Man würde indessen mit Unrecht glauben, daß alle Kompositionen Chopins der Erregtheit entbehren, deren er sich hier entäußerte. Ist doch der Mensch nicht wohl fähig, einen so erhabenen Aufschwung mit so energischer Selbstverleugnung und entschlossener Sanftmut dauernd festzuhalten. Heimlicher Wut, unterdrückter Leidenschaft begegnen wir in manchen Stellen seiner Werke. Einige seiner Etüden sowohl als seiner Scherzi atmen eine bald ironische, bald stolze Verzweiflung. Diese düsteren Auslassungen seiner Muse sind ungekannter und unverstandener geblieben als seine Dichtungen von ruhigerem Koloit. In den Gefühlskreis, dem sie entsprangen, sind eben wenige eingedrungen, wenige nur kennen diese Gebilde von tadelloser Schönheit, denen er das Dasein gab. Der persönliche Charakter Chopins trug hierzu das seine bei.

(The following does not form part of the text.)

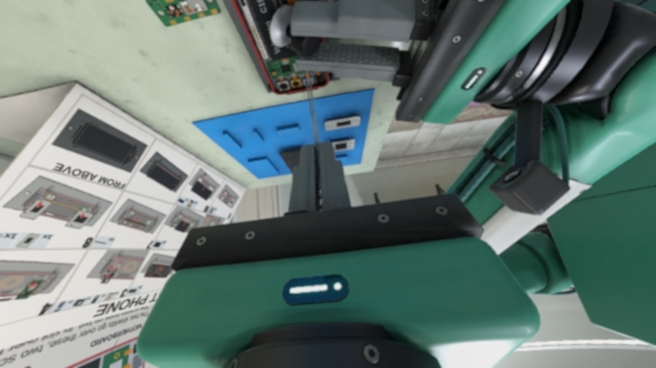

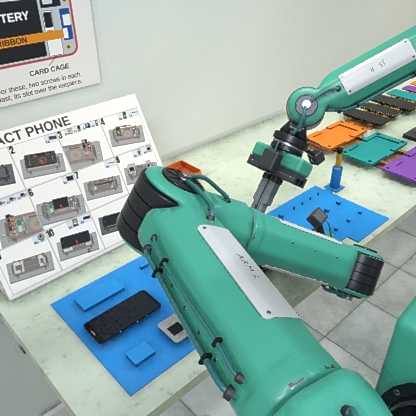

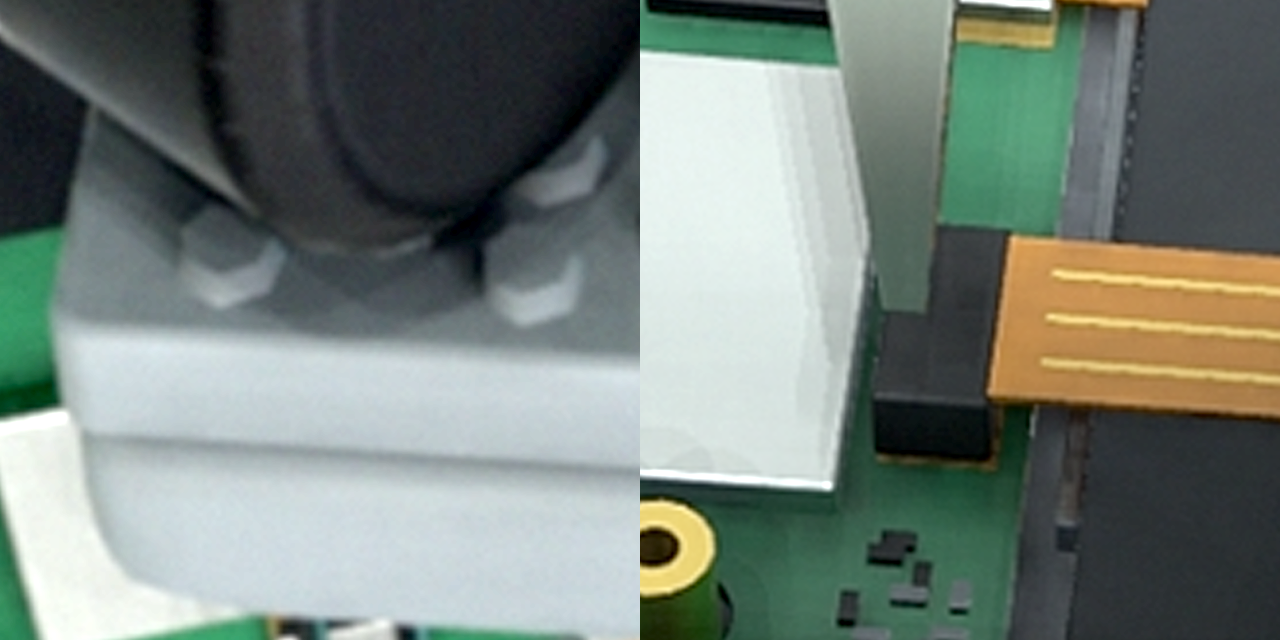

Wohlwollend, freundlich, anmutig im persönlichen Verkehr, von gleichmäßiger und heiterer Stimmung, ließ er die geheimen Zuckungen, die sein Inneres erregten, wenig ahnen.

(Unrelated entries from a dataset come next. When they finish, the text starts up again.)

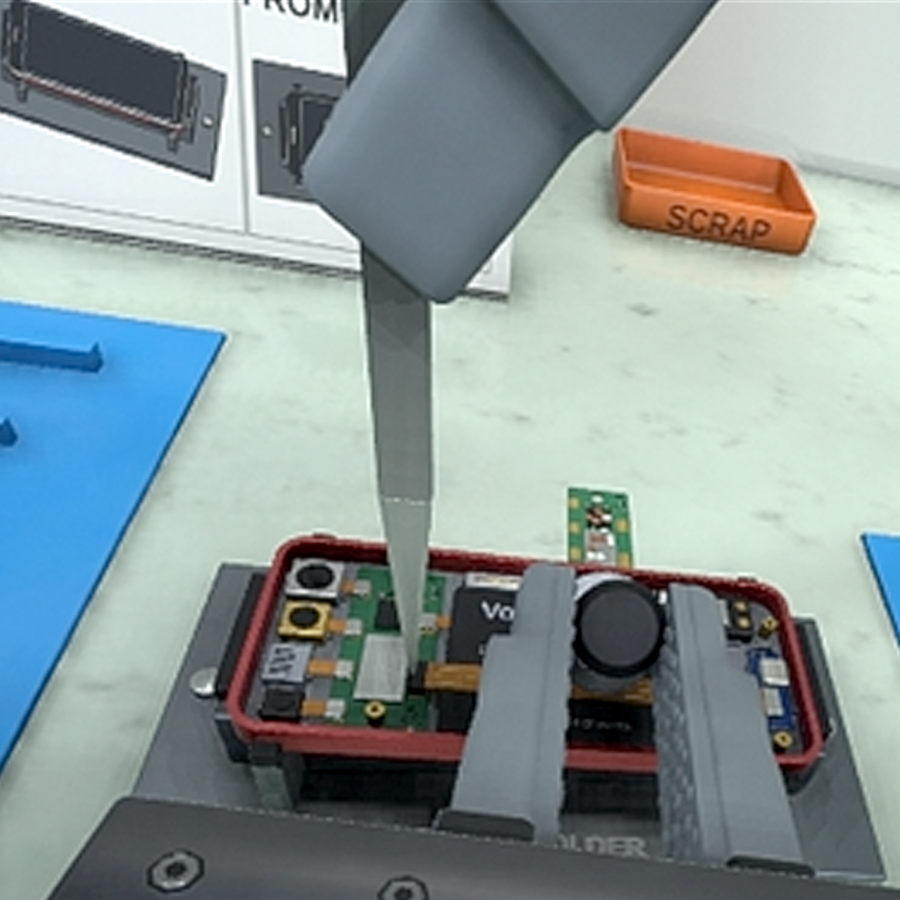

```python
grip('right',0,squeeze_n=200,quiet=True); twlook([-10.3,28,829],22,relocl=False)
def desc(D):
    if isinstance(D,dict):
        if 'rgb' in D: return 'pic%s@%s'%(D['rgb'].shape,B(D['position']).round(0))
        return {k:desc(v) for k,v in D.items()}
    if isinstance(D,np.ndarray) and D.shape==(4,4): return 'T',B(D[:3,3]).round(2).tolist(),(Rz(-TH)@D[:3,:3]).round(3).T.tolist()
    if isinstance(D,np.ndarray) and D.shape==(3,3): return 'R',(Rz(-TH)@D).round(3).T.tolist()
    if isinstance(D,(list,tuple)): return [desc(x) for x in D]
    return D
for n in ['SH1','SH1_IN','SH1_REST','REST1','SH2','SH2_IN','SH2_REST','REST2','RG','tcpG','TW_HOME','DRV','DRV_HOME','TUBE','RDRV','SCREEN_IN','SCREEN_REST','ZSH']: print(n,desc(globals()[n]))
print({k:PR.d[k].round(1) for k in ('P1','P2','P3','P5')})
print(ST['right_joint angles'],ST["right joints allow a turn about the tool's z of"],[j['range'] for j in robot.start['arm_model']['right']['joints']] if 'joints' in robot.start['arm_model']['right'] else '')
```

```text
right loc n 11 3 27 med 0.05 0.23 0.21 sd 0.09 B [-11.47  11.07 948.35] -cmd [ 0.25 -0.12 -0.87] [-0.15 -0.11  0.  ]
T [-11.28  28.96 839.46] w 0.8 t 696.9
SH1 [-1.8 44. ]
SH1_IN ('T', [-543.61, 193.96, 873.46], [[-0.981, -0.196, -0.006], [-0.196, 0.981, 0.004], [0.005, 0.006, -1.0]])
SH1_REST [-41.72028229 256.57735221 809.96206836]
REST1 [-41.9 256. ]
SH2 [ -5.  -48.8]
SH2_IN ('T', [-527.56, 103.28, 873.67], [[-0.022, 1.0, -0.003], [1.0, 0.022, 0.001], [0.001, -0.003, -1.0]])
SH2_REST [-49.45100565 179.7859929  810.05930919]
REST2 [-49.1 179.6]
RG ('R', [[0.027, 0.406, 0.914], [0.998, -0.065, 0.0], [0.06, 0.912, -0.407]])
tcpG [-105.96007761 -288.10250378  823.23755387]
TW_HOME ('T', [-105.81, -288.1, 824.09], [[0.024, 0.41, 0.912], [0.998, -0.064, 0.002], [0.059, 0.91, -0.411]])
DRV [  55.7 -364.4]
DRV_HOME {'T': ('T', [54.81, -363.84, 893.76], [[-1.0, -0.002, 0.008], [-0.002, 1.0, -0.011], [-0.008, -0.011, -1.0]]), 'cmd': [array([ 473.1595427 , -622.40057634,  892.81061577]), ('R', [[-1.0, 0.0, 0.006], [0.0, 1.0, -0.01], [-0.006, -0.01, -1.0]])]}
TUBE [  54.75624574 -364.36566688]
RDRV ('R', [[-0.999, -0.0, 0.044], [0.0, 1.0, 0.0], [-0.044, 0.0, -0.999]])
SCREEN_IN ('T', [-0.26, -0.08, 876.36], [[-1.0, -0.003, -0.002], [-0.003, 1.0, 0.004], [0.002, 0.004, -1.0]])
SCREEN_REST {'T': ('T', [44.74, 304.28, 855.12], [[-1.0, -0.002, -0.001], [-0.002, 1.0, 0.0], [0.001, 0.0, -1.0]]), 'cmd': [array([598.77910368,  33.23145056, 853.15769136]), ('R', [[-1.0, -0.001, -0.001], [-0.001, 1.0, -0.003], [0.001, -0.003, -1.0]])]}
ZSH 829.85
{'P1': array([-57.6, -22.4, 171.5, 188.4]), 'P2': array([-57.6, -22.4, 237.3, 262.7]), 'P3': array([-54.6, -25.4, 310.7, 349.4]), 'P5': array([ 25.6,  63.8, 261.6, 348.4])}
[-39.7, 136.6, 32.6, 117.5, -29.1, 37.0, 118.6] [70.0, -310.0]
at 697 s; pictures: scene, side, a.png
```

Nicht leicht war dieser Charakter zu ergründen. Er war aus tausend Nuancen zusammengesetzt, die, indem sie sich kreuzten, sich gegenseitig auf eine für den ersten Blick unentzifferbare Weise verhüllten. Man konnte sich leicht über seine eigentlichen Gedanken täuschen, wie im allgemeinen bei den Slawen, bei denen die Offenheit und Mitteilsamkeit, die Zutraulichkeit und bestechende Ungezwungenheit der Manieren keineswegs doch wahres Vertrauen und Hingebung bedingen. Ihre Empfindungen offenbaren und verbergen sich gleich den Windungen einer sich um sich selbst zusammenringelnden Schlange. Nur bei sehr aufmerksamer Betrachtung erkennen wir die Verschlingung ihrer Ringe. Es wäre Naivität, die höflichen Komplimente der Slawen, ihre vermeintliche Bescheidenheit beim Wort zu nehmen. Die äußeren Formen dieser Höflichkeit und Bescheidenheit gehören zu ihren Sitten, die sich eigentümlicherweise auf ihre alten Beziehungen zum Orient zurückführen. Ohne von der Schweigsamkeit des Muselmannes das Geringste anzunehmen, lernten die Slawen von ihm die mißtrauische Zurückhaltung über alles, was die zarteren und innersten Saiten des Gemüts berührt. Man kann ziemlich sicher sein, daß, sprechen sie von sich selbst, sie sich dem Fragenden gegenüber stets in absichtliches Schweigen hüllen, das ihnen über diesen nach seiten des Verstandes wie des Gefühls ein Übergewicht einräumt. Sie lassen ihn über dieses oder jenes Geheimnis, diesen oder jenen Umstand, mag ihnen derselbe nun Bewunderung oder Geringschätzung eintragen, in Unwissenheit; es gefällt ihnen, unter einem feinen Lächeln einen unmerklichen Spott zu verstecken. Unter allen Umständen an Mystifikationen, seien es die geistreichsten oder die komischsten, die bittersten oder traurigsten, Geschmack findend, sehen sie — so möchte man behaupten — in einer derartigen Überlistung den verächtlichen Ausdruck einer Überlegenheit, welche sie sich im Innern zuerkennen, aber mit der Sorgfalt und Schlauheit der Unterdrückten verbergen.